「埋蔵金」とは一体何か。

http://d.hatena.ne.jp/SY1698/20110220/ の続き。
ぐらもんさんからのコメントで「埋蔵金」=「簿外債務」という読み方をされていたので、ふと自分なりに整理してみた。そもそも、この概念は塩川正十郎氏が「母屋でおかゆをすすっているときに、離れですき焼きを食べている」というところから広く知られるようになったのだが、基本的な概念としては「単体は赤字、連結では黒字」というイメージである。そういう会社がある場合に、どうやって親会社に配当金を吸い上げるか、という会計技法の話であって、簿外債務云々という問題ではない。
もし、国家財政(一般会計のみならず特別会計も含む)に簿外債務が生じている場合、そもそもそれだけの巨額な債務を誰が作ってどうやって運用したかが問題となる。数百兆円の金を市場で動かせば、途方も無い影響が及ぶ。日銀砲で欧米ファンドを潰したとかそういうレベルの問題ではない。
とはいえ、すでに高橋洋一氏が年金財政は大きな穴が開いていることを著書で指摘している。近年の年金資産運用失敗に寄る損失がどこに行っているかという問題が考えられるが(低金利下で無理に株式運用をしたことによる含み損とか)、それとて現在の年金が賦課方式となっており、年金支給時期を先送りする*1などの手を使えば一気にひっくり返る話である。そもそも企業年金と違って労働債務ですらないし。
それ以前の問題として、国の財務諸表にはこのような注記がある。

国が保有する資産には、公共用財産のように、行政サービスを提供する目的で保有しており、売却して現金化することを基本的に予定していない資産が相当程度含まれている。このため、資産・負債差額が必ずしも将来の国民負担となる額を示すものではない点に留意する必要がある。

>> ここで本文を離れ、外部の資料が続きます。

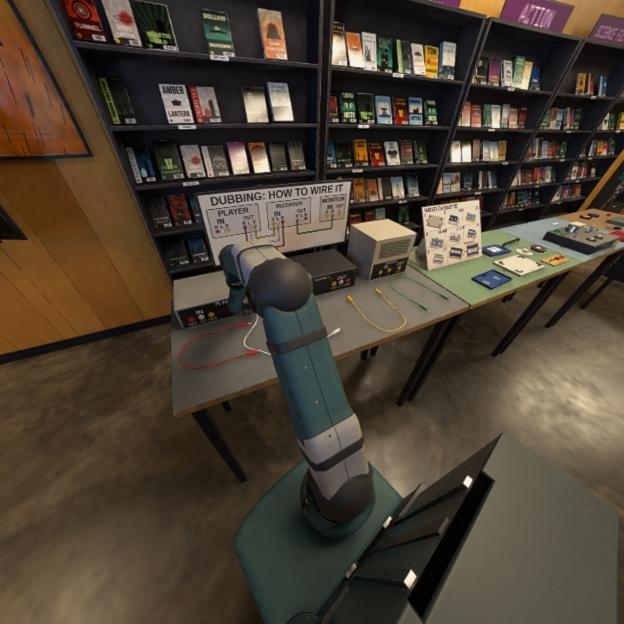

財務諸表の常識からいって、キャッシュフローが巨額のプラスを生んでいながら、貸借対照表債務超過というのは考えられない。キャッシュフロー計算書は損益計算書から逆算するのだが、その中で非資金性費用(引当金繰入・減価償却費)は実際の現金支出を伴わないので差し引くから、損失がありながらキャッシュフローがプラスになるというのは、意図的に資産評価を落とす仕訳を入れていなければ起こりえない。*2さらに、一般会計ではキャッシュフローがマイナス、なのに特会込みでプラスというのは、一般会計から特別会計に利益を流さなければ実現できるものではない。*3
(付記)
本件については、国の財務諸表(2008年度、2009年度)をベースに分かりうる情報のみで記載しておりますが、疑問質問異論反論等ございましたらなんなりとコメントください。小生も議論を深めていきたいと思っておりますので。

*1:年金支給開始年齢を65歳から70歳に繰り越すだけで、繰上支給による割引効果は巨額となる。

*2:一例として、2008年度ではJT株式と日本政策金融公庫の評価損で2兆円の特損を出している。

*3:逆の例なら、一般的な「粉飾決算」として多々見られる。個別のケースはここでは論じない。